I was just reminded of when I was 18 headed off to Bible College with my new husband.... I was given this scripture by the staff:

Isaiah 61:1-3
"The Spirit of the Lord GOD is upon me; because the LORD hath anointed me to preach good tidings unto the meek; he hath sent me to bind up the brokenhearted, to proclaim liberty to the captives, and the opening of the prison to them that are bound; To proclaim the acceptable year of the LORD, and the day of vengeance of our God; to comfort all that mourn; To appoint unto them that mourn in Zion, to give unto them beauty for ashes, the oil of joy for mourning, the garment of praise for the spirit of heaviness; that they might be called trees of righteousness, the planting of the LORD, that he might be glorified."


I had forgotten......

I have learned in the last few years that there can be no healing without brokenness.  No forgiveness without betrayal.  No joy without sorrow.  I want to bring Hope to those who know me.  Love to those who feel forgotten!!!

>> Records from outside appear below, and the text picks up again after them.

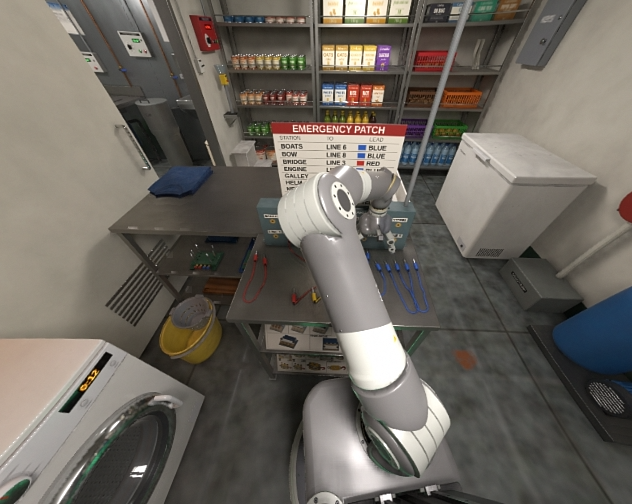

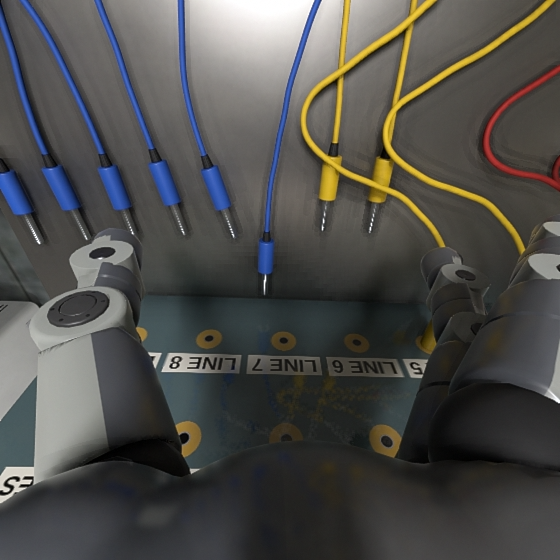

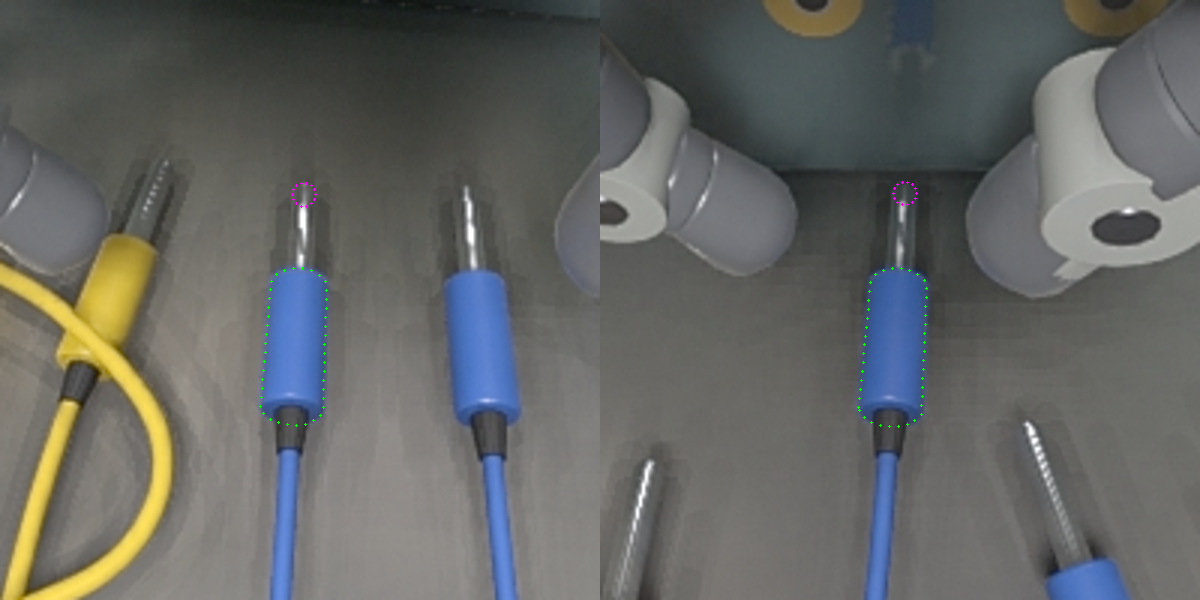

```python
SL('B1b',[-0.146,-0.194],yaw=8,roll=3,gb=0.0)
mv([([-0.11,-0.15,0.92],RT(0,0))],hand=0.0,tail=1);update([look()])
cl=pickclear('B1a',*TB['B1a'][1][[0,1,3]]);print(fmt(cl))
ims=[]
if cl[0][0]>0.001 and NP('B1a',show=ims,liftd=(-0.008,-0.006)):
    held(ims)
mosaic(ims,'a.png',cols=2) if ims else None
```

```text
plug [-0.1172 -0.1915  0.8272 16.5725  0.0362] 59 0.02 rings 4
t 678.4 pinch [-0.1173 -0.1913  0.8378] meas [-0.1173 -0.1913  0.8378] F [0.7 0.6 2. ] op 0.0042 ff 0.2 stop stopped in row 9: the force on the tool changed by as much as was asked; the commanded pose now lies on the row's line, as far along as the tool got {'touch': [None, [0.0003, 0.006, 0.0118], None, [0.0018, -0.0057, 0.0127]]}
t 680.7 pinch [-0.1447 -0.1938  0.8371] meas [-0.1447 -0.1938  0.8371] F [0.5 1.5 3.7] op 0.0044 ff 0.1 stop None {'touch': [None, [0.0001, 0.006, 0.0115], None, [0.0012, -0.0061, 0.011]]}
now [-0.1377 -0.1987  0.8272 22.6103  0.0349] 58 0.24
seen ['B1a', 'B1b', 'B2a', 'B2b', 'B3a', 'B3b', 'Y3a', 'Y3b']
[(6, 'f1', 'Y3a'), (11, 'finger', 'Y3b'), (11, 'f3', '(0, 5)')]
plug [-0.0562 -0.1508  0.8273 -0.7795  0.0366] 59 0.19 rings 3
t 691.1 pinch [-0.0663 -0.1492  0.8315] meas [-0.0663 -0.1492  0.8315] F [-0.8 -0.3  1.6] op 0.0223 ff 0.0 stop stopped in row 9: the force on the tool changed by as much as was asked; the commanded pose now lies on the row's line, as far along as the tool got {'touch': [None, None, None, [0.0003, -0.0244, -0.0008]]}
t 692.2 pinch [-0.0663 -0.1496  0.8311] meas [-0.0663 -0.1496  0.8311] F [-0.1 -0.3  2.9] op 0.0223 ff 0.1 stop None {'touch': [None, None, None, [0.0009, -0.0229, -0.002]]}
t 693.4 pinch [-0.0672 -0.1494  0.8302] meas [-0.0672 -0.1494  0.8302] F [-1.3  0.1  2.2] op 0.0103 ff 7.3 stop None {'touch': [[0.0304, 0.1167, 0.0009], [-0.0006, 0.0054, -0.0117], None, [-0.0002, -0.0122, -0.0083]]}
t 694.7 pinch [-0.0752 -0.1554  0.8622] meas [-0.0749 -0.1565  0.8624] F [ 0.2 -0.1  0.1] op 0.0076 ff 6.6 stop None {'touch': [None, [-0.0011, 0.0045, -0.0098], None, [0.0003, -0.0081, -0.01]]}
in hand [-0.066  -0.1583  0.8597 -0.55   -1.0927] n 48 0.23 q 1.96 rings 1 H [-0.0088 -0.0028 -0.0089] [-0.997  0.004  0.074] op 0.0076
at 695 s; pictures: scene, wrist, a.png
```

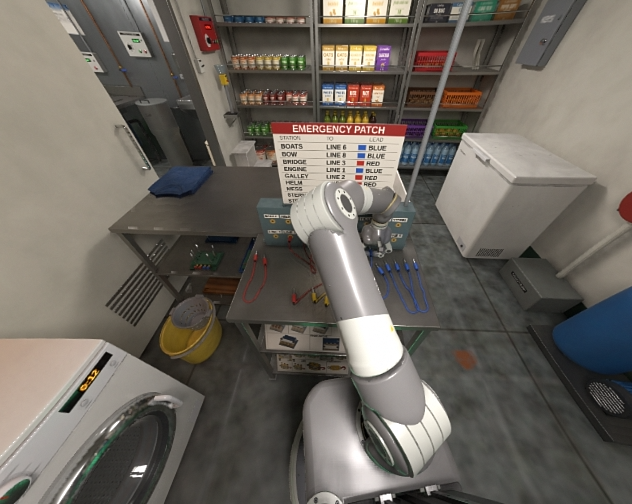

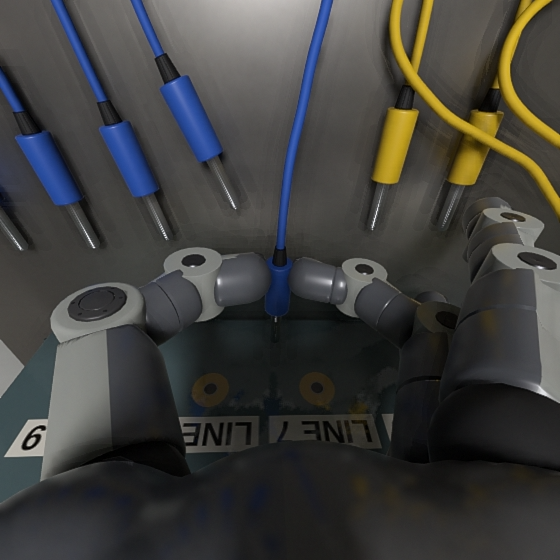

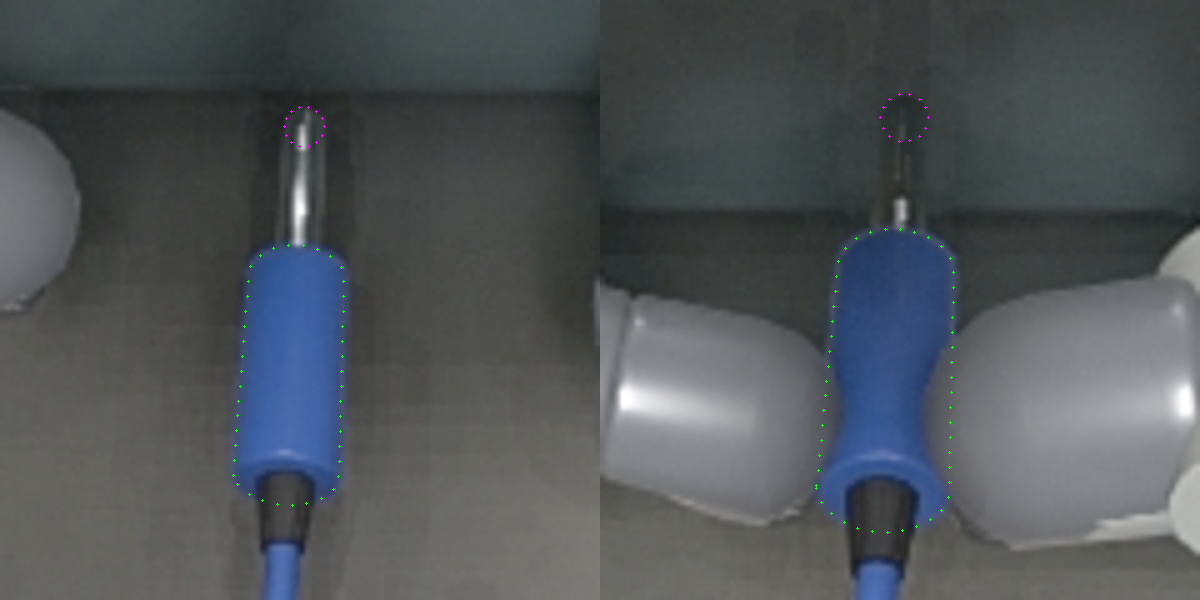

So, although I would like to "wish" to be  younger, skinny, rich.  That is not my heart.  My birthday wish is this year make me a Bridge!

<3

Sunday, January 2, 2011

New Beginnings!

Happy New Year!

This Year I am believing for a year of New Beginnings.... New Opportunities to be used by God and New Direction for our Family!


Isaiah 43:19
Behold, I will do a new thing; now it shall spring forth; shall ye not know it? I will even make a way in the wilderness, and rivers in the desert.